With the COVID-19 outbreak having swept across the world, industries of all kinds are beginning to be affected. The aluminium industry is no different, and with some of the outbreak’s impact having become clearer in the past couple of weeks, we’re taking a look into some of the specific effects.
First and foremost has been the disruption of some industry events and operations. In our recent article on the coronavirus effect on ET ‘201 we revealed that the Aluminum Extruders Council had decided to postpone the event as a result of the outbreak. The organisation monitored advice from the World Health Organisation (WHO) and U.S. CDC (Center For Disease Control) and determined that it was simply safer to push the conference to a later date.
How much this will set industry activity back is difficult to say, but it’s certainly an unfortunate (though wholly necessary) development. The ET event is a hotbed of discussion, presentation and development that generally helps to propel the industry forward. Its delay is regrettable for these reasons — though this should not be a crippling blow to individual companies, nor to the industry at large.
Beyond events like this one, demand is perhaps the most significant area to consider. And so far, there have been both positives and negatives in this regard.

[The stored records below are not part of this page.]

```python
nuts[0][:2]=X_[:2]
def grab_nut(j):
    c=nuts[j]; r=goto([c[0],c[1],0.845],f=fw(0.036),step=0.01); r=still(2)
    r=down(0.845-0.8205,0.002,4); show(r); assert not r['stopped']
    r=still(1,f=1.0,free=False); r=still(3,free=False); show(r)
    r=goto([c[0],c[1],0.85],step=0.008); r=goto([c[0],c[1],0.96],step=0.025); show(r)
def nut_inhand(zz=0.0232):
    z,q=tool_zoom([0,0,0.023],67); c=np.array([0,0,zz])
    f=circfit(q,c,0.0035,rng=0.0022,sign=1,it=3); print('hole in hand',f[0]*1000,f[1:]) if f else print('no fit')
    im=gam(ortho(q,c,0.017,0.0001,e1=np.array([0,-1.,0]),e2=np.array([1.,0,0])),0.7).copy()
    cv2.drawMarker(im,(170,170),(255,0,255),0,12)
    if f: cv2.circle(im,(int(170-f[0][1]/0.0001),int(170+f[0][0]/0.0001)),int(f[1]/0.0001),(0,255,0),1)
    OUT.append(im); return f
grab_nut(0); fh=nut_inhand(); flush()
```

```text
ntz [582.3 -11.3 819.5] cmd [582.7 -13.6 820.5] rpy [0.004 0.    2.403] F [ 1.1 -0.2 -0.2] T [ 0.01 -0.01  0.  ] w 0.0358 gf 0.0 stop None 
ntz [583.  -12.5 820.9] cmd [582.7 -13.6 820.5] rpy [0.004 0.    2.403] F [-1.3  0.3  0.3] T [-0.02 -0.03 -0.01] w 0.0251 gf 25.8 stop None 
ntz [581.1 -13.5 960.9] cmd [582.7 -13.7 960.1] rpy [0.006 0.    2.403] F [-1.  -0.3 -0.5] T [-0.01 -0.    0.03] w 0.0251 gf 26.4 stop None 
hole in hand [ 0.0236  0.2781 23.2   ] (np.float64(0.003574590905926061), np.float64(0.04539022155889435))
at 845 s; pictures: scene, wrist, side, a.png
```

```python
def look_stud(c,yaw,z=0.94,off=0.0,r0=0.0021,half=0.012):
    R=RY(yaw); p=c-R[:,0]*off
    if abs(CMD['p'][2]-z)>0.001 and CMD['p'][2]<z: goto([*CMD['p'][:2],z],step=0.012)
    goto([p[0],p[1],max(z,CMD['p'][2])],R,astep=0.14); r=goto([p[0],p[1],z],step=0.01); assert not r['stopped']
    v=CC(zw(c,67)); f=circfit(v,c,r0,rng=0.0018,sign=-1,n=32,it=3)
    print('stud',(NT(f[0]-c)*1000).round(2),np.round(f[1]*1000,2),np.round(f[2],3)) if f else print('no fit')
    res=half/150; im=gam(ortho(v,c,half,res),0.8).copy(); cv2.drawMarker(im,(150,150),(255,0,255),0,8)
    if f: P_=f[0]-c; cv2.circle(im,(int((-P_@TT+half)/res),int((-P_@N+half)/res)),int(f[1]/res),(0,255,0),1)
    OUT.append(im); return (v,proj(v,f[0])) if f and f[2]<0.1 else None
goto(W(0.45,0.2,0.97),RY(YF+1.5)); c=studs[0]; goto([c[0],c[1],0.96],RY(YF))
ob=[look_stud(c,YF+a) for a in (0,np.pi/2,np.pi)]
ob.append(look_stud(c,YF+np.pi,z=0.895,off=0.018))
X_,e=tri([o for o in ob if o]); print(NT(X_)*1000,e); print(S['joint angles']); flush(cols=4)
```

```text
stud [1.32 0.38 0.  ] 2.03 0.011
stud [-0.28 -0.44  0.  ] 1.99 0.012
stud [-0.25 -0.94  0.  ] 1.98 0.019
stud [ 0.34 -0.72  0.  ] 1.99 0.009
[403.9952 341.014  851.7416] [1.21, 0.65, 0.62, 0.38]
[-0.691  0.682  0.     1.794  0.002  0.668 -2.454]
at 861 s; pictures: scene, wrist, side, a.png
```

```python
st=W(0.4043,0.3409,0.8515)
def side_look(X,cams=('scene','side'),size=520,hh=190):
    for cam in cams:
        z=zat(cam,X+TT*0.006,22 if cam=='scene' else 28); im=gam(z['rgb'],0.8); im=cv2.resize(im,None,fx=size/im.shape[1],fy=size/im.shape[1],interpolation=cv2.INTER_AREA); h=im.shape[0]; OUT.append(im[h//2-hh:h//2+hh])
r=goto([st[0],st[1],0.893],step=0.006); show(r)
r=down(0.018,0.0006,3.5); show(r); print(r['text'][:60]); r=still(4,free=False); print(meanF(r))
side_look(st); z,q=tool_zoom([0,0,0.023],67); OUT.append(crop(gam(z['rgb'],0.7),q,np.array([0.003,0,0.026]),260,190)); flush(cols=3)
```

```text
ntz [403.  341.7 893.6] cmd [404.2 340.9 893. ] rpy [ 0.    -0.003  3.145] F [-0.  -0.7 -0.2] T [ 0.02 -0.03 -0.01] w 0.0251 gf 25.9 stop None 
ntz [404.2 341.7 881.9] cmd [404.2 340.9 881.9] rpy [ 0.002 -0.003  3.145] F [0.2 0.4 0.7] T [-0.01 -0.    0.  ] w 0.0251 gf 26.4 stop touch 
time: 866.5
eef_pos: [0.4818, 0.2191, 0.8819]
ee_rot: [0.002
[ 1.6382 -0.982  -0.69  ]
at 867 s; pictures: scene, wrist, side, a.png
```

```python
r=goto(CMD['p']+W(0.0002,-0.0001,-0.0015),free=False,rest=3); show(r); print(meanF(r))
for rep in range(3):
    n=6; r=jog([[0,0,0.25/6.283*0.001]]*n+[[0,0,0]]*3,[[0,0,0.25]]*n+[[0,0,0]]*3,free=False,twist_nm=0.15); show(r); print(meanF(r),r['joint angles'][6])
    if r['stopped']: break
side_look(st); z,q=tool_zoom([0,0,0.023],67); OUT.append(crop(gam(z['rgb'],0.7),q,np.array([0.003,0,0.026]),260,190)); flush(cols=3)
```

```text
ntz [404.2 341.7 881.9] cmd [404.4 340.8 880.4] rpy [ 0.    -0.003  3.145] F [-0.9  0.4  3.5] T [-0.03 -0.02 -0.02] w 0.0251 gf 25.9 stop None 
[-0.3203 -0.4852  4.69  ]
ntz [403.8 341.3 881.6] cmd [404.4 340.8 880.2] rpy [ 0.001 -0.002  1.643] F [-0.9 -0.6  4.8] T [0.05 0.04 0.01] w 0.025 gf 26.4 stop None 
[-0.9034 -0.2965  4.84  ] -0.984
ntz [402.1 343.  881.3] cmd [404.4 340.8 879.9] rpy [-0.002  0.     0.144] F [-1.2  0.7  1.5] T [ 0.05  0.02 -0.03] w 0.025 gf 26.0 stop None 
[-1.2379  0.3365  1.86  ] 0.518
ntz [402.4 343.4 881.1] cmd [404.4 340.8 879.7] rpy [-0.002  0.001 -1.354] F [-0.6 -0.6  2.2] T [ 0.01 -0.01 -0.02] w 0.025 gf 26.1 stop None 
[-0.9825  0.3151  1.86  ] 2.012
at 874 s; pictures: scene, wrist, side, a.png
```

Some of the most noteworthy stories affecting worldwide aluminium demand have been related to electronics, and specifically the printed circuit boards commonly used in modern devices. To clarify, an overview of aluminium PCB design2 remarked on the “growing popularity” of circuit boards that use the metal, as well as the nature of the aluminium components — generally serving as the bases of PCBs. The metal, essentially, is vital in the construction of these miniature but powerful electronics. And it’s become clear that among the devices that use these aluminium PCBs, we may actually see both increases and decreases in demand.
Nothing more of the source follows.